Un risque de surdiagnostic limité

Le principe dans la PR actuellement est d’instaurer un traitement le plus tôt possible, idéalement dans les 6 semaines qui suivent le début des symptômes selon les recommandations de la Société Française de Rhumatologie, afin de limiter le développement de lésions structurales. Il est certain que le délai pour porter le diagnostic de PR a diminué en France au cours de ces dernières années grâce à une meilleure information auprès des médecins généralistes.

Existe-t-il un risque de surdiagnostic ? Les critères de classification ACR/EULAR 2010, souvent utilisés comme critères du diagnostic, permettent actuellement un diagnostic plus précoce qu'auparavant, dès le stade de monoarthrite. Mais moins les critères diagnostiques sont spécifiques et plus le risque de porter à tort un diagnostic de PR est grand, devant des arthrites qui seraient spontanément résolutives. « Ce risque de surdiagnostic est en fait limité par la biologie et en particulier par la recherche des ACPA (anticorps dirigés contre des protéines citrullinées), fortement spécifiques de la maladie et souvent marqueurs des formes les plus actives et les plus sévères » explique le Pr Cantagrel. S’ils sont positifs, le risque de surdiagnostic est faible, mais devient réel si le facteur rhumatoïde et les ACPA sont négatifs ».

Le désir serait actuellement d'être encore plus précoce et de faire un diagnostic à un stade dit de "pré-PR", chez des patients souffrant d'arthralgies sans aucune arthrite. Dans une telle situation, la positivité des ACPA et la présence d'épaississements synoviaux associés à un signal doppler positif à l'échographie articulaire sont des éléments prédictifs de l'évolution vers une authentique PR. Mais le délai avant l'apparition des arthrites est très variable selon les patients, de quelques semaines à plusieurs années et aucun traitement n'a montré pour l'instant son efficacité à prévenir l'évolution des arthralgies vers des arthrites. L’existence d’au moins une arthrite clinique, pré-requis indispensable pour porter un diagnostic de PR, est un élément important limitant le risque de surdiagnostic de la maladie.
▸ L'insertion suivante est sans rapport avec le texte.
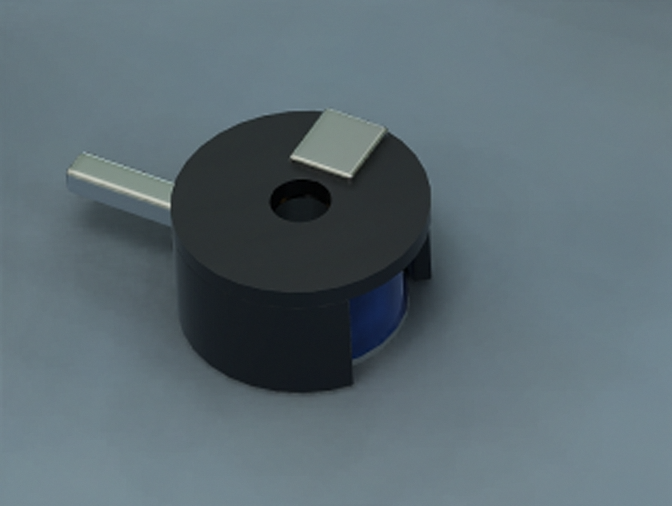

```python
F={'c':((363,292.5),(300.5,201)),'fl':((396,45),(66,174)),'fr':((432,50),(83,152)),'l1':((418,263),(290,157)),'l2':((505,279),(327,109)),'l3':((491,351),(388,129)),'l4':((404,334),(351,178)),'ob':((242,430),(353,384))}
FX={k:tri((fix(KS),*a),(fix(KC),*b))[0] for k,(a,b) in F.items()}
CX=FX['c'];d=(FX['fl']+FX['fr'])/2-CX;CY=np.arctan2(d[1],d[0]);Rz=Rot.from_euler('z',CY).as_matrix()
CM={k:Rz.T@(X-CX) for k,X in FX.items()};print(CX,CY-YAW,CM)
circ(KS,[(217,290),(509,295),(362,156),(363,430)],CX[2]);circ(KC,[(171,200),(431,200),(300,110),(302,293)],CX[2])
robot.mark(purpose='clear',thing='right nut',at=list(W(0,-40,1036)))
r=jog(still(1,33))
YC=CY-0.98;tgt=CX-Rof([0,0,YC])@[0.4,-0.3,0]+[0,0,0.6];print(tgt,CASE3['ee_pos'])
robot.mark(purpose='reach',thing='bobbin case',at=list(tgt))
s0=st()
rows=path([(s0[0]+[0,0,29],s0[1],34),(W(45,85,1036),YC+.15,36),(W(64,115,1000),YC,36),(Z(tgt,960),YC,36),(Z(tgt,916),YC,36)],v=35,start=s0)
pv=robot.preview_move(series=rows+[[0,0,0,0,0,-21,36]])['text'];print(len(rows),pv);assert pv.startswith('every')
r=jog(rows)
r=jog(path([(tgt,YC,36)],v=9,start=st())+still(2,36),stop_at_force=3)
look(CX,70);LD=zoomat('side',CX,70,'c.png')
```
Le diagnostic de PR étant posé, il est recommandé d'initier sans retard un traitement de fond synthétique conventionnel, généralement par MTX, à une posologie optimale. En cas de sur-diagnostic, la résolution de l’atteinte articulaire sera suivie d'une diminution puis de l’arrêt du MTX, ayant peut-être exposé un patient à un risque iatrogène modéré. En contrepartie, la mise en route de ce traitement avant l'apparition de toute destruction articulaire est la seule stratégie possible pour obtenir une éventuelle rémission sans séquelle. L'initiation d'une biothérapie ne sera envisagée que dans un second temps, chez des patients conservant des manifestations articulaires inflammatoires. Ainsi, le risque de surprescription de ces médicaments est limité dans une telle situation. « Le problème n’est pas le même que dans la SpA. Les outils diagnostiques et d'évaluation sont plus stricts et objectifs pour la PR, et le MTX constitue une étape intermédiaire avant le passage aux biothérapies, étape qui corrobore le bien-fondé de notre prise en charge ».       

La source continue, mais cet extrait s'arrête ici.